What’s even more interesting are the reasons I’m returning to homeschooling. First, it’s time to go back and fix the problems in my relationship with my children that caused me to quit homeschooling the first time. (Amazingly, sending them to school did not fix the problems, as I had thought it would.) Second, my 6 year old has been diagnosed with ADHD. His teacher says it will be very hard for him to be successful in the 1st grade because there will be 24 kids in the class and he needs more attention than he will get. My boys go to a Christian school that is not equipped to deal with attention issues or learning disabilities.

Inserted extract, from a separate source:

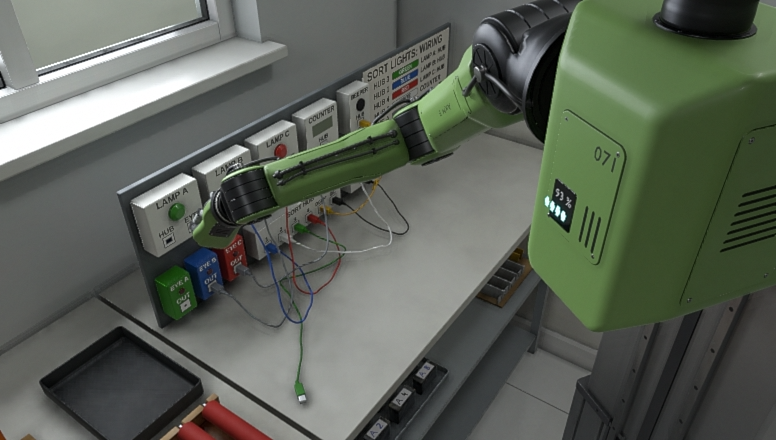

So now I want to establish the proper relationship with my kids and give them the BEST possible education. I know the importance of individual attention and individual education. Even though most teachers are fabulous people who want to give the best to their students, it’s so hard to give your best to 24 students! I absolutely believe homeschooling can be the BEST educational choice.
Another goal I have is to help other people to be able to homeschool their children through difficult circumstances, like ADHD, behavior issues, and learning disabilities. I want to help people not to give up, like I did the first time. I don’t know exactly how God wants to use my experiences, but I trust that He does.
I’m looking forward to homeschooling in the power of the Holy Spirit this time!
After two years of teaching public school and a couple of years of prep-work that came before, I am making a radical change after this school year. I am going to teach part-time at a cottage school so I can homeschool three of my children. This has been one of the hardest decisions I’ve ever made, because I absolutely love my teaching job. But I love my family more, so after spending a couple of years giving my best to other people’s kids, it’s time to give my best to my own kids.